- Official movie poster
- Directed by: Rod Marmol
- Screenplay by: Rod Marmol; Jessie Villabrille; Sharon Masula;
- Story by: Sharon Masula
- Produced by: Nessa Valdellon
- Starring: Julie Anne San Jose; Rayver Cruz;
- Cinematography: Arnel Barbarona
- Edited by: Noah Tonga
- Music by: Jo-Edrei Cruz; Ann Margaret Figueroa;
- Production companies: GMA Pictures; GMA Public Affairs;
- Distributed by: GMA Pictures
- Release date: July 26, 2023;
- Running time: 105 minutes
- Country: Philippines
- Language: Filipino

= The Cheating Game =

Philippine romantic drama film

The Cheating Game is a 2023 Philippine romantic drama film directed by Rod Marmol. The film stars Julie Anne San Jose and Rayver Cruz.

==Plot==
Hope (Julie Anne) devotes her life to her fiance Brian (Martin) and an organization they run. However, when Brian's sex video with a mystery woman surfaces online, Hope leaves him and their organization. She starts a new job as a content producer of a company that, unknown to her, moonlights as a troll factory. To prevent herself from getting cheated, she creates a "cheat sheet" as a guide for her to know every person she dates. Hope later on crosses paths with businessman Miguel (Rayver), in which she thought he's the perfect guy for her.

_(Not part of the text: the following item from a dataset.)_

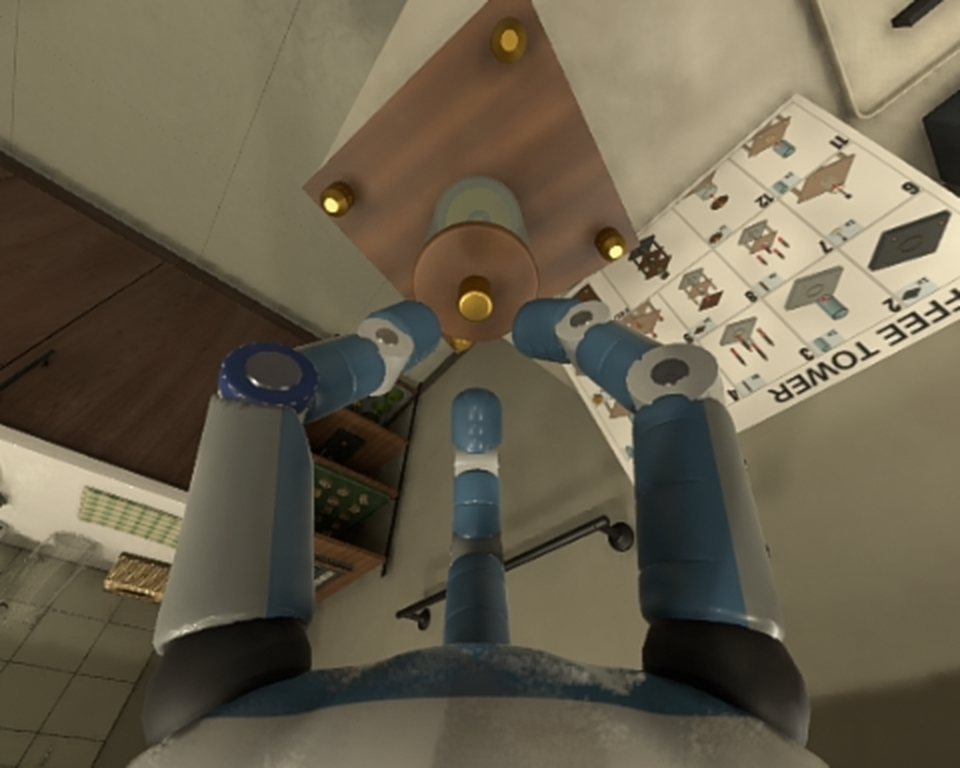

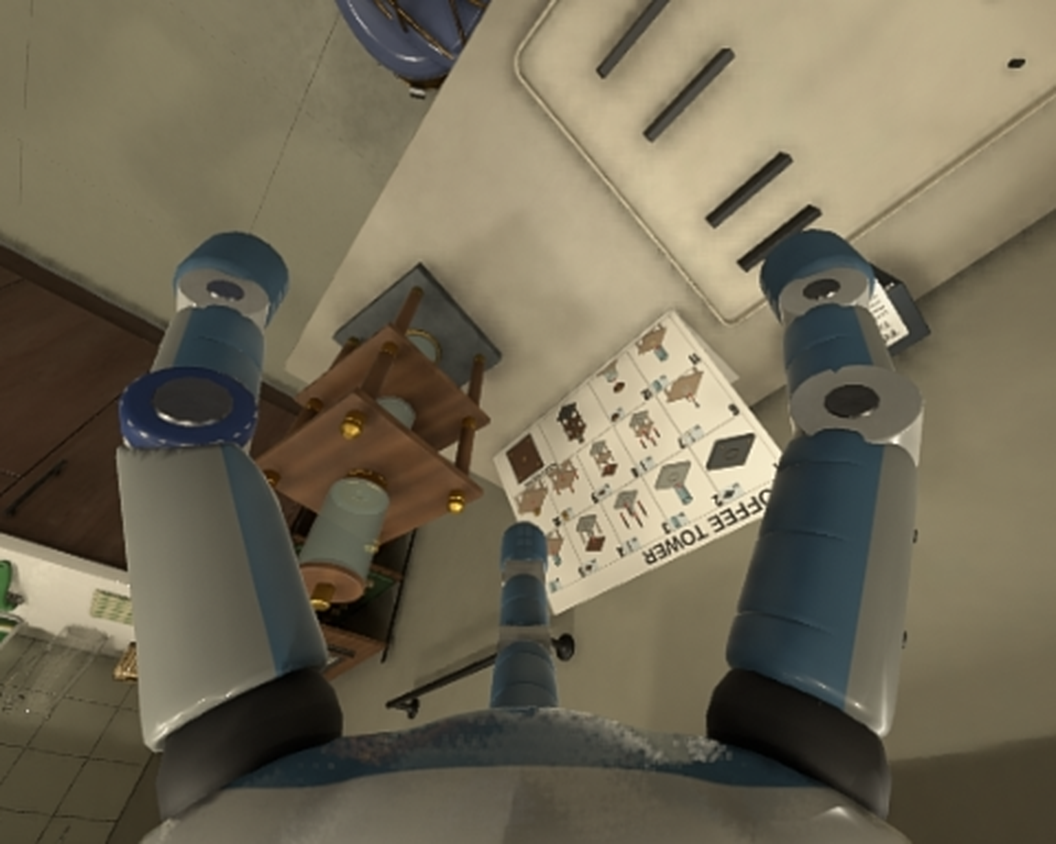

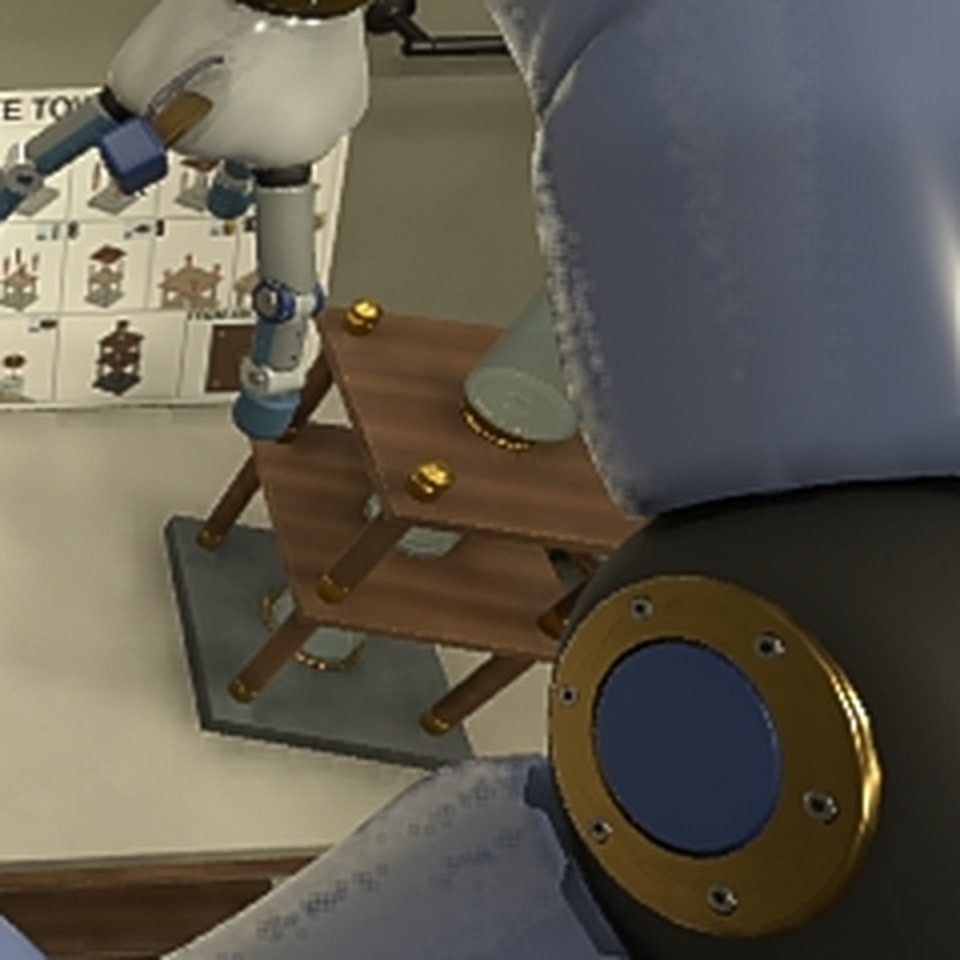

However, as they get closer, long-kept secrets begin to unveil.

==Cast==

Main cast
- Julie Anne San Jose as Hope Celestial
- Rayver Cruz as Miguel Agustin

Supporting cast
- Martin del Rosario as Brian Villogo
- Paolo Contis as Mister Y
- Yayo Aguila as Faith Celestial
- Candy Pangilinan as Tita Gelly
- Phi Palmos as Joi Celestial
- Thea Tolentino as Natalie
- Winwyn Marquez as Attorney Vanessa
- Charm Aranton as @Mimasabilang

==Release==
The film was released to theaters nationwide on July 26, 2023. It was released worldwide on Netflix on October 26, 2023.